Death
Moorehead died of uterine cancer on April 30, 1974 in Rochester, Minnesota. Her mother, Mary M. Moorehead (August 25, 1883 – June 8, 1990) survived her by 16 years, dying at the age of 106 in 1990.
Moorehead appeared in the movie The Conqueror (1956), which was shot near St. George, Utah – downwind from the Yucca Flat, Nevada nuclear test site. She was one of over 90 (of 220) cast and crew members—including costars Susan Hayward, John Wayne, and Pedro Armendariz, as well as director-producer Dick Powell – who, over their lifetimes, all developed cancer(s); at least 46 from cast and crew have since died from cancer(s), including all of those named above. No bombs were tested during the actual filming of The Conqueror, but 11 explosions occurred the year before. Two of them were particularly "dirty," depositing long-lasting radiation over the area. The 51.5-kiloton shot code-named "Simon" was fired on April 25, 1953, and the 32.4-kiloton blast "Harry" went off May 19. (In contrast, the bomb dropped on Hiroshima was 13 kilotons.) "Fallout was very abundant more than a year after Harry," says Dr. Pendleton, a former AEC researcher. "Some of the isotopes, such as strontium 90 and cesium 137, would not have diminished much." Pendleton points out that radioactivity can concentrate in "hot spots" such as the rolling dunes of Snow Canyon, a natural reservoir for windblown material. It was the place where much of The Conqueror was filmed. Pendleton also notes that radioactive substances enter the food chain. By eating local meat and produce, the Conqueror cast and crew were increasing their risk. Dr. Robert C. Pendleton, director of radiological health at the University of Utah, stated, "With these numbers, this case could qualify as an epidemic. The connection between fallout radiation and cancer in individual cases has been practically impossible to prove conclusively. But in a group this size you'd expect only 30-some cancers to develop. With 91, I think the tie-in to their exposure on the set of The Conqueror would hold up even in a court of law."

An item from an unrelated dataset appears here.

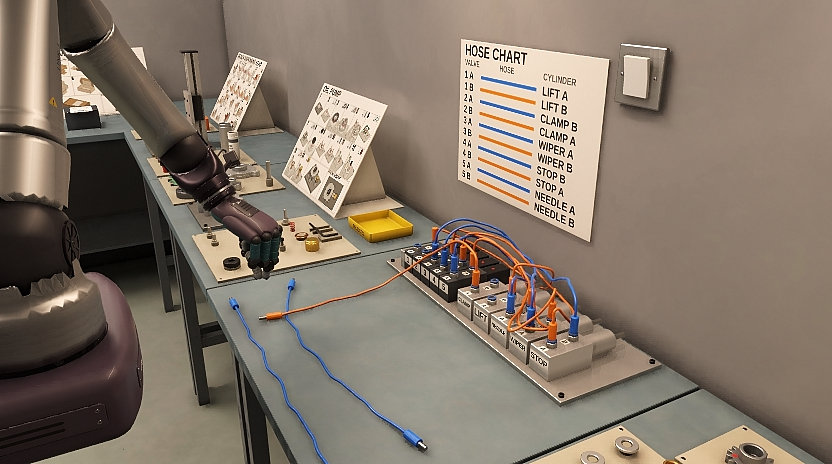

Moorehead was one of the first members of the company to make a connection between the film and the fallout. Her close friend Sandra Gould, who was featured with her on Bewitched, recalls that long before Moorehead developed the uterine cancer that killed her in 1974, she recounted rumors of "some radioactive germs" on location in Utah, observing: "Everybody in that picture has gotten cancer and died." As she was dying, she reportedly said: "I should never have taken that part."
Moorehead is entombed at Dayton Memorial Park in Dayton, Ohio.
Moorehead bequeathed her 1967 Emmy Award statue for The Wild Wild West, her private papers, and her home in Rix Mills, Ohio, to her alma mater Muskingum College. She left her family's Ohio estate and farmlands, Moorehead Manor, to Bob Jones University in Greenville, South Carolina, as well as some biblical studies books from her personal library. Her will stipulated that BJU should use the farm for retreats and special meetings "with a Christian emphasis", but the distance of the estate from the South Carolina campus rendered it mostly useless. In May 1976, BJU traded the Moorehead farmlands with an Ohio college for $25,000 and a collection of her library books. Moorehead also left her professional papers, scripts, Christmas cards and scrapbooks to the Wisconsin Center for Film and Theater Research at the Wisconsin Historical Society.
In 1994, Moorehead was posthumously inducted into the St. Louis Walk of Fame. The Touchdown Tavern in Reedsburg, Wisconsin, opened the Agnes Moorehead Lounge, exhibiting memorabilia.